ECLI:NL:GHDHA:2020:773
Gerechtshof Den Haag
- Hoger beroep
- Rechtspraak.nl
Bevestiging van veroordeling voor het voorhanden hebben en gebruiken van een vals identiteitsdocument
In deze zaak heeft het Gerechtshof Den Haag op 24 maart 2020 uitspraak gedaan in hoger beroep tegen een vonnis van de politierechter in de rechtbank Rotterdam. De verdachte, geboren in Albanië in 1985, was eerder veroordeeld tot een gevangenisstraf van 2 maanden voor het voorhanden hebben en gebruiken van een vals identiteitsdocument. De tenlastelegging betrof het bezit en gebruik van een Italiaanse identiteitskaart waarvan de verdachte wist of redelijkerwijs moest vermoeden dat deze vals of vervalst was.
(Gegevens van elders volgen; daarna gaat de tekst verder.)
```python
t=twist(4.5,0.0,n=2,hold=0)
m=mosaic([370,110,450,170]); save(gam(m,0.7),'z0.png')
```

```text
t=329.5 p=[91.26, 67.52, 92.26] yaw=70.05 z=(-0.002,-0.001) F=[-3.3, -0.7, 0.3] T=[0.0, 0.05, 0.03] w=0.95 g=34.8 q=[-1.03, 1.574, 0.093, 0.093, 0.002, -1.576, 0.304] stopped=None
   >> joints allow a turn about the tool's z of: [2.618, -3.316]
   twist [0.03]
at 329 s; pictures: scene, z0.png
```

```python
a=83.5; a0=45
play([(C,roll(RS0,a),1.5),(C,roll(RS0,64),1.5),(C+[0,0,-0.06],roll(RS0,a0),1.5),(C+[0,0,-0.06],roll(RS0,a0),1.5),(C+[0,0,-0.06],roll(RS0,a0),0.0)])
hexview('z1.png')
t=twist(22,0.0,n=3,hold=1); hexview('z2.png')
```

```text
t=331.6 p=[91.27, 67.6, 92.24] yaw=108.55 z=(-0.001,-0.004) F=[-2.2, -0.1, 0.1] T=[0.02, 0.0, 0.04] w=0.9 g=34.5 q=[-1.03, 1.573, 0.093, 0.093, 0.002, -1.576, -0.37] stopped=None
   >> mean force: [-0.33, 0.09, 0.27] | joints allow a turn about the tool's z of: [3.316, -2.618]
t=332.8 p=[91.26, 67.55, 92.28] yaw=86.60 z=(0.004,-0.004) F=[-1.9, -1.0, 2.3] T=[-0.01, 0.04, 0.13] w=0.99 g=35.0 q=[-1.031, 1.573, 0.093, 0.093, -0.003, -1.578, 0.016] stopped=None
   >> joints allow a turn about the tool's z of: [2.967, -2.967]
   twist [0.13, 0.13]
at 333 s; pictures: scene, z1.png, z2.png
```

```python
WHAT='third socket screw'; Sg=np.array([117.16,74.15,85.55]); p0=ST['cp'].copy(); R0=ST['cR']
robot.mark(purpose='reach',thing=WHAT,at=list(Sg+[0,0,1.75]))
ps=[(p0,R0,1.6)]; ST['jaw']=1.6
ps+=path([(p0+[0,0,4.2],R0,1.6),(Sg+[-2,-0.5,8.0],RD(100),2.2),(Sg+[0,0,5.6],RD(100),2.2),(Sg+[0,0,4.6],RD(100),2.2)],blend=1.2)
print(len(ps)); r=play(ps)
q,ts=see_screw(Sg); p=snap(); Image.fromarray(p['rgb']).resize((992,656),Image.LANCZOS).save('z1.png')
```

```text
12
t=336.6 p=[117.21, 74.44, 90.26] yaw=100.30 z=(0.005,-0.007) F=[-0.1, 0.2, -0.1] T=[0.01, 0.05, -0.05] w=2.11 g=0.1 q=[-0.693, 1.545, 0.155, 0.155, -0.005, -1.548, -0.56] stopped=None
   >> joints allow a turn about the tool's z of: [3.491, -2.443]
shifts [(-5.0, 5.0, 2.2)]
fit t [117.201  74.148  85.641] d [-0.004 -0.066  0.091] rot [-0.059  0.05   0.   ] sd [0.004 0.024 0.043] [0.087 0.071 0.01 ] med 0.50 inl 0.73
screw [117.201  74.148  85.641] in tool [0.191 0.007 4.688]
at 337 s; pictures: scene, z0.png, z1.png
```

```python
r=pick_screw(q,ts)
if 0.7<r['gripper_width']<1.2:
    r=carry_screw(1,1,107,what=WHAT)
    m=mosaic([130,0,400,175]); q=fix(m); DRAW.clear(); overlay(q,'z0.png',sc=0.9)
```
De advocaat-generaal heeft in hoger beroep gevorderd dat het eerdere vonnis zou worden vernietigd en dat de verdachte opnieuw tot 2 maanden gevangenisstraf zou worden veroordeeld, met aftrek van het voorarrest. Het hof heeft de zaak behandeld op 10 maart 2020 en heeft kennisgenomen van de vordering van de advocaat-generaal en de verdediging. Na de behandeling heeft het hof geconcludeerd dat er geen aanleiding was om tot andere beslissingen te komen dan die van de eerste rechter. Het hof heeft daarom het vonnis waarvan beroep bevestigd. De uitspraak is gedaan door een meervoudige kamer voor strafzaken, en de beslissing is openbaar uitgesproken. De griffier was aanwezig, maar de rechters waren buiten staat om het arrest mede te ondertekenen.